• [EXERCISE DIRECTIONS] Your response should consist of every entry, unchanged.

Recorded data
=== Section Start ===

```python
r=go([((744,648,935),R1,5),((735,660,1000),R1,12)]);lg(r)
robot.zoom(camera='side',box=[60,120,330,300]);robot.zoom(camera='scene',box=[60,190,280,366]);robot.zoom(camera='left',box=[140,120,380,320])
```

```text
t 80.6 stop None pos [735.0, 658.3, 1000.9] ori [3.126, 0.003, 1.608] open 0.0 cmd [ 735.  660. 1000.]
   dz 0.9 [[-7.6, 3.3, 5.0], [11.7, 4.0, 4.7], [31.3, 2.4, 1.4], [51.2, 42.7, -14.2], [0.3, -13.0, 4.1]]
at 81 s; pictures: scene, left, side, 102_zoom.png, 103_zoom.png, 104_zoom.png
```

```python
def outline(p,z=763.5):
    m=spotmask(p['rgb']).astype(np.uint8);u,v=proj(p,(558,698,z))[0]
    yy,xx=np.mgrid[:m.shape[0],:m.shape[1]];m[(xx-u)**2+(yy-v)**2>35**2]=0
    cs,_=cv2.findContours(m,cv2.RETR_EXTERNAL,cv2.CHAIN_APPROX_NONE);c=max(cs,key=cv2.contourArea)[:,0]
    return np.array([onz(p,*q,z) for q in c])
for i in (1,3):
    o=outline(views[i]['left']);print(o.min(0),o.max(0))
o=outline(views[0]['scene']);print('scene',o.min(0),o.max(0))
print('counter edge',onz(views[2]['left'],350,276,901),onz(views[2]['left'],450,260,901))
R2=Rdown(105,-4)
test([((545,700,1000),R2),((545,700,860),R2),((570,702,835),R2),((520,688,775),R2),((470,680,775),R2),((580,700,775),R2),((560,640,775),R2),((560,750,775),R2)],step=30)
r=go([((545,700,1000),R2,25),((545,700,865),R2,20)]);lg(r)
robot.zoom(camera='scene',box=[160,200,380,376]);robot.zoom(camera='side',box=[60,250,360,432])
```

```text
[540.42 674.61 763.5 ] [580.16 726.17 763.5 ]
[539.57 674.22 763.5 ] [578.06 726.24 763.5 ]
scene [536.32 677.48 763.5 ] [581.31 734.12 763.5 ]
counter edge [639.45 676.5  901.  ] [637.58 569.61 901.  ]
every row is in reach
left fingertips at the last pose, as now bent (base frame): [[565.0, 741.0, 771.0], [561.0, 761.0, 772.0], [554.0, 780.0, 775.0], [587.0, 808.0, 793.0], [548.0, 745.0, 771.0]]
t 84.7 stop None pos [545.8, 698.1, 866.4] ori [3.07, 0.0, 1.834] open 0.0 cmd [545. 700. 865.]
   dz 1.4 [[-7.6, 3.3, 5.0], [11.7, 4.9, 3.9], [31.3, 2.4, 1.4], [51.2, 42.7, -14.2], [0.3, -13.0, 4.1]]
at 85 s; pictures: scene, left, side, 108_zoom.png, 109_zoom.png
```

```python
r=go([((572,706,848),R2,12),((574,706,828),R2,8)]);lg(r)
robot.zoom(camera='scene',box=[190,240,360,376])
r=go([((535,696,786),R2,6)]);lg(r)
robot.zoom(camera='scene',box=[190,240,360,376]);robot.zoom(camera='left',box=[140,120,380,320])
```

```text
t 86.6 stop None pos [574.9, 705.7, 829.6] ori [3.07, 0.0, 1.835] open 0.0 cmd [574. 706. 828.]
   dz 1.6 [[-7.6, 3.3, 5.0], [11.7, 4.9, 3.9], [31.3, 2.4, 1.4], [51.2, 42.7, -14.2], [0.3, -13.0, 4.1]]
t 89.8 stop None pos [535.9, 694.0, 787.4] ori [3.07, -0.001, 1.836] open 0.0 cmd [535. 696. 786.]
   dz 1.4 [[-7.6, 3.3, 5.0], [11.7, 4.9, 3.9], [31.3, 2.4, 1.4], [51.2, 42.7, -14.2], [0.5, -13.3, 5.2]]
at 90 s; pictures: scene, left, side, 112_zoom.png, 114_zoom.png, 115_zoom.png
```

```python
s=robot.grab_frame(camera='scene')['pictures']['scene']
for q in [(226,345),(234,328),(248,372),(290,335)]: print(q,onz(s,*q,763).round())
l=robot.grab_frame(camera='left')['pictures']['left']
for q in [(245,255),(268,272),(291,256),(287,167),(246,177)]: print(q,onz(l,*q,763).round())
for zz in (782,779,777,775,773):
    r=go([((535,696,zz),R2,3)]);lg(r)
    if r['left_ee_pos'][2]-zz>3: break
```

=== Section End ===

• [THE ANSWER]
```python
r=go([((744,648,935),R1,5),((735,660,1000),R1,12)]);lg(r)
robot.zoom(camera='side',box=[60,120,330,300]);robot.zoom(camera='scene',box=[60,190,280,366]);robot.zoom(camera='left',box=[140,120,380,320])
```

```text
t 80.6 stop None pos [735.0, 658.3, 1000.9] ori [3.126, 0.003, 1.608] open 0.0 cmd [ 735.  660. 1000.]
   dz 0.9 [[-7.6, 3.3, 5.0], [11.7, 4.0, 4.7], [31.3, 2.4, 1.4], [51.2, 42.7, -14.2], [0.3, -13.0, 4.1]]
at 81 s; pictures: scene, left, side, 102_zoom.png, 103_zoom.png, 104_zoom.png
```

```python
def outline(p,z=763.5):
    m=spotmask(p['rgb']).astype(np.uint8);u,v=proj(p,(558,698,z))[0]
    yy,xx=np.mgrid[:m.shape[0],:m.shape[1]];m[(xx-u)**2+(yy-v)**2>35**2]=0
    cs,_=cv2.findContours(m,cv2.RETR_EXTERNAL,cv2.CHAIN_APPROX_NONE);c=max(cs,key=cv2.contourArea)[:,0]
    return np.array([onz(p,*q,z) for q in c])
for i in (1,3):
    o=outline(views[i]['left']);print(o.min(0),o.max(0))
o=outline(views[0]['scene']);print('scene',o.min(0),o.max(0))
print('counter edge',onz(views[2]['left'],350,276,901),onz(views[2]['left'],450,260,901))
R2=Rdown(105,-4)
test([((545,700,1000),R2),((545,700,860),R2),((570,702,835),R2),((520,688,775),R2),((470,680,775),R2),((580,700,775),R2),((560,640,775),R2),((560,750,775),R2)],step=30)
r=go([((545,700,1000),R2,25),((545,700,865),R2,20)]);lg(r)
robot.zoom(camera='scene',box=[160,200,380,376]);robot.zoom(camera='side',box=[60,250,360,432])
```

```text
[540.42 674.61 763.5 ] [580.16 726.17 763.5 ]
[539.57 674.22 763.5 ] [578.06 726.24 763.5 ]
scene [536.32 677.48 763.5 ] [581.31 734.12 763.5 ]
counter edge [639.45 676.5  901.  ] [637.58 569.61 901.  ]
every row is in reach
left fingertips at the last pose, as now bent (base frame): [[565.0, 741.0, 771.0], [561.0, 761.0, 772.0], [554.0, 780.0, 775.0], [587.0, 808.0, 793.0], [548.0, 745.0, 771.0]]
t 84.7 stop None pos [545.8, 698.1, 866.4] ori [3.07, 0.0, 1.834] open 0.0 cmd [545. 700. 865.]
   dz 1.4 [[-7.6, 3.3, 5.0], [11.7, 4.9, 3.9], [31.3, 2.4, 1.4], [51.2, 42.7, -14.2], [0.3, -13.0, 4.1]]
at 85 s; pictures: scene, left, side, 108_zoom.png, 109_zoom.png
```

```python
r=go([((572,706,848),R2,12),((574,706,828),R2,8)]);lg(r)
robot.zoom(camera='scene',box=[190,240,360,376])
r=go([((535,696,786),R2,6)]);lg(r)
robot.zoom(camera='scene',box=[190,240,360,376]);robot.zoom(camera='left',box=[140,120,380,320])
```

```text
t 86.6 stop None pos [574.9, 705.7, 829.6] ori [3.07, 0.0, 1.835] open 0.0 cmd [574. 706. 828.]
   dz 1.6 [[-7.6, 3.3, 5.0], [11.7, 4.9, 3.9], [31.3, 2.4, 1.4], [51.2, 42.7, -14.2], [0.3, -13.0, 4.1]]
t 89.8 stop None pos [535.9, 694.0, 787.4] ori [3.07, -0.001, 1.836] open 0.0 cmd [535. 696. 786.]
   dz 1.4 [[-7.6, 3.3, 5.0], [11.7, 4.9, 3.9], [31.3, 2.4, 1.4], [51.2, 42.7, -14.2], [0.5, -13.3, 5.2]]
at 90 s; pictures: scene, left, side, 112_zoom.png, 114_zoom.png, 115_zoom.png
```

```python
s=robot.grab_frame(camera='scene')['pictures']['scene']
for q in [(226,345),(234,328),(248,372),(290,335)]: print(q,onz(s,*q,763).round())
l=robot.grab_frame(camera='left')['pictures']['left']
for q in [(245,255),(268,272),(291,256),(287,167),(246,177)]: print(q,onz(l,*q,763).round())
for zz in (782,779,777,775,773):
    r=go([((535,696,zz),R2,3)]);lg(r)
    if r['left_ee_pos'][2]-zz>3: break
```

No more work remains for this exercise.